The papers were then shipped for storage to Dugway Proving Ground in Utah and other military facilities, Walter said. It is not clear what has become of them since then, but he fears some may have been routinely declassified - in which case, the anthrax attacker might have gained access to them.

"A lot of us are shook up by this declassification thing," he said. "It would give the terrorists a cookbook."

Some of the papers describe such horrifying methods for mass-scale killing, Walter said, that they should be destroyed to eliminate the possibility of their falling into the wrong hands. Other papers, however, might be useful in the FBI's current quest, he said.
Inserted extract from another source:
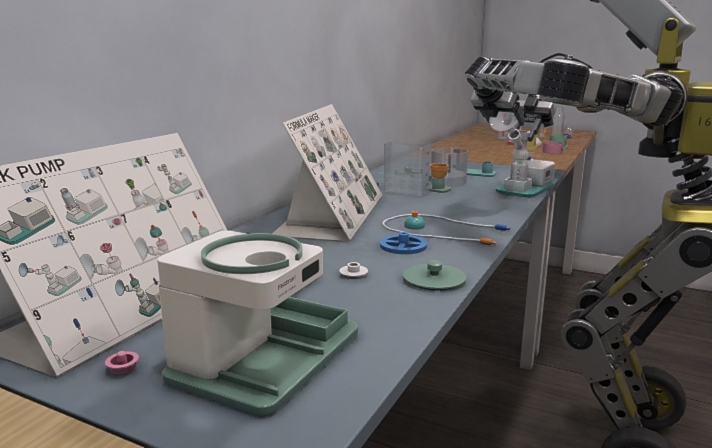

The FBI's investigation had come in for previous criticism, notably for giving its approval to Iowa State University in October to destroy anthrax specimens dating to 1928. Scientists say the specimens might have been valuable in the continuing effort to match the genetic fingerprint of the mailed anthrax with existing stocks to try to pinpoint the source.
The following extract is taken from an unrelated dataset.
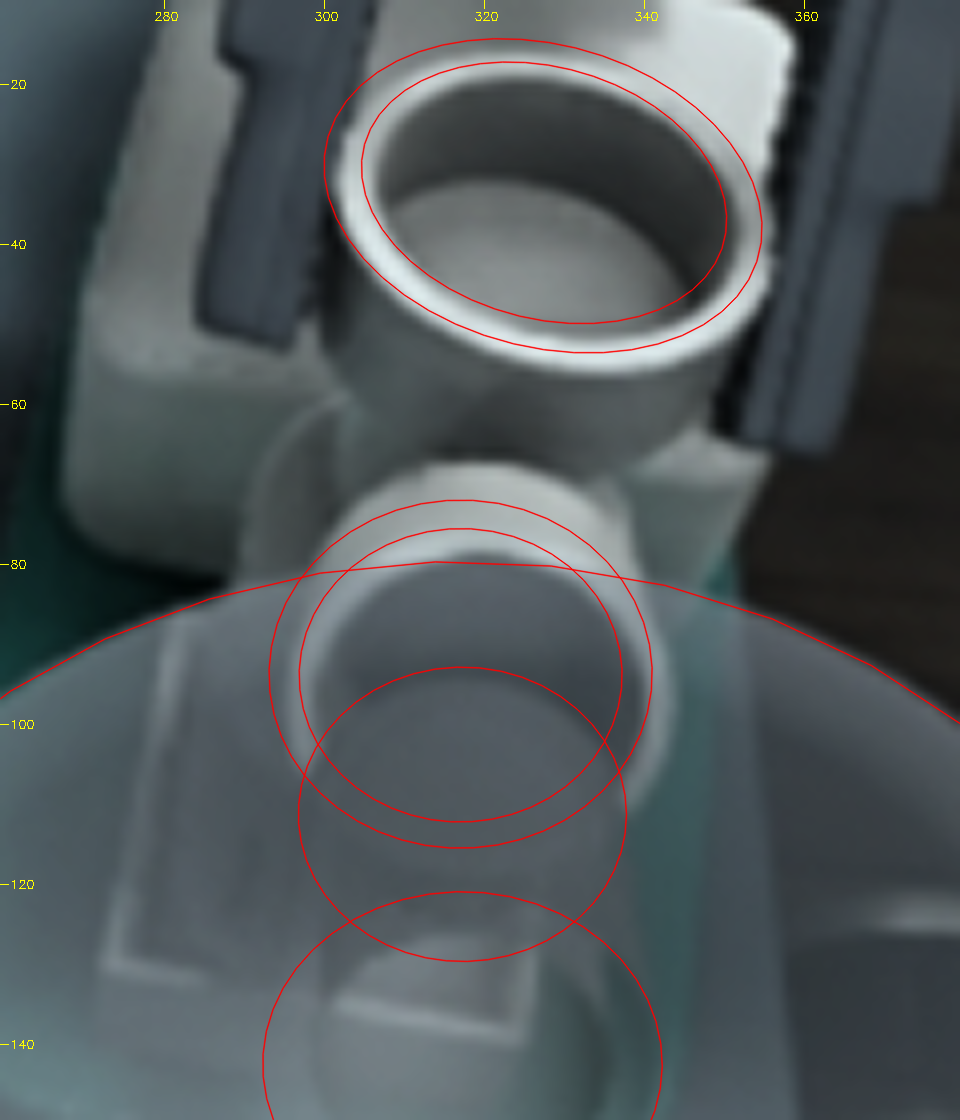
The bureau's failure to question the anthrax veterans stands in sharp contrast to its aggressive pursuit last month of three Pakistan-born city officials of Chester, Pa. More than 30 FBI and other federal agents broke down the doors of their houses, conducted an all-day search and questioned the men for hours about anthrax and other biological agents.
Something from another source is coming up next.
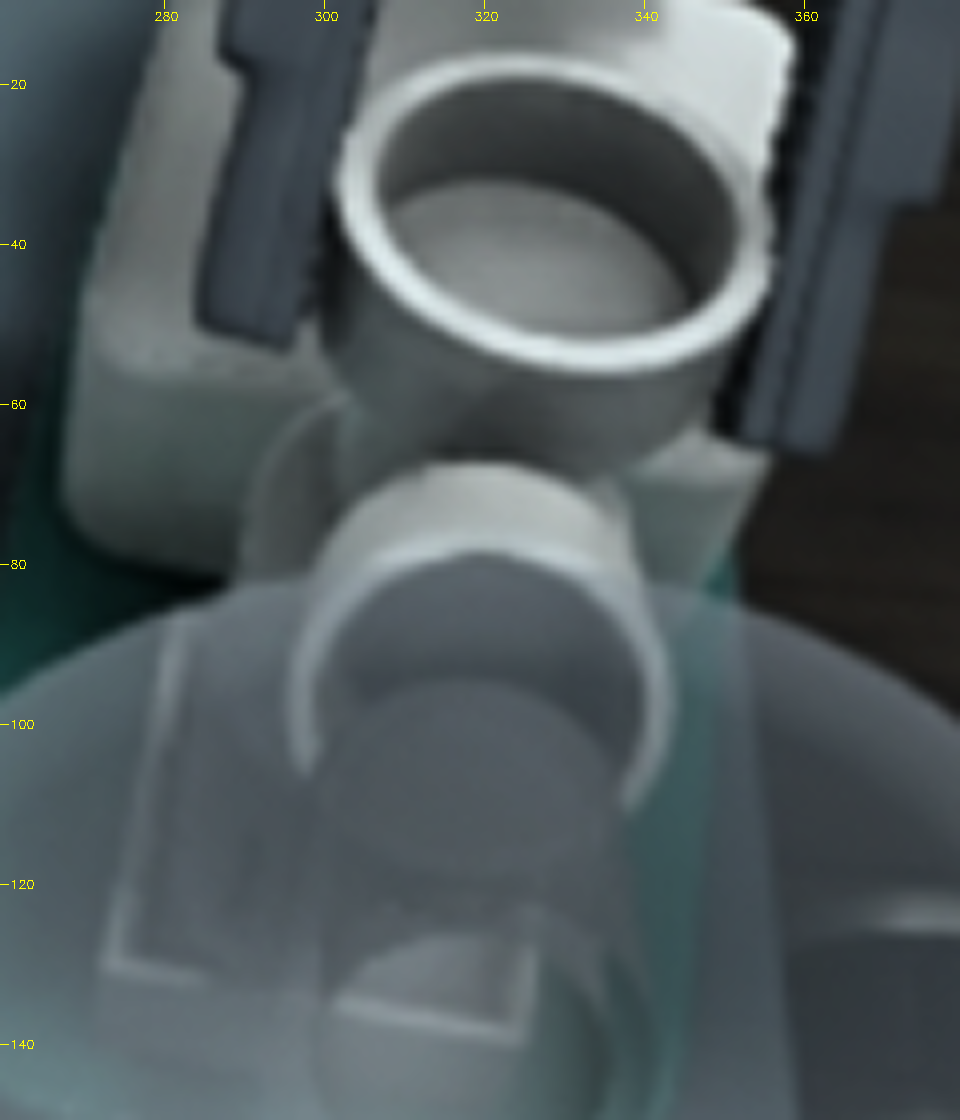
The search turned up no anthrax, and the FBI has not charged the men: Dr. Irshad Shaikh, Chester's health commissioner and a part-time faculty associate at the Johns Hopkins Bloomberg School of Public Health; his brother, Dr. Masood Shaikh, who runs a lead poisoning prevention program; and Asif Kazi, the city accountant.

The evidence presented by the FBI to get a search warrant is sealed, but friends of the men speculate that they were targeted because they were Pakistani.

Pressure on the FBI to interview veterans may increase in light of a memorandum posted on the Internet at http://fas.org/bwc/news/anthraxpaper.htm by Barbara Hatch Rosenberg, a molecular biologist who heads a working group on bioweapons for the Federation of American Scientists. Her hypothesis, much debated by scientists in the past two weeks, is that "the source of the mailed anthrax, or the information and materials to make it, is a U.S. government program."

Hatch wrote that the "most likely hypothesis" is that the anthrax attacks were carried out by "an American microbiologist who has access to recently weaponized anthrax" or to its recipe "in a U.S. government or contractor lab."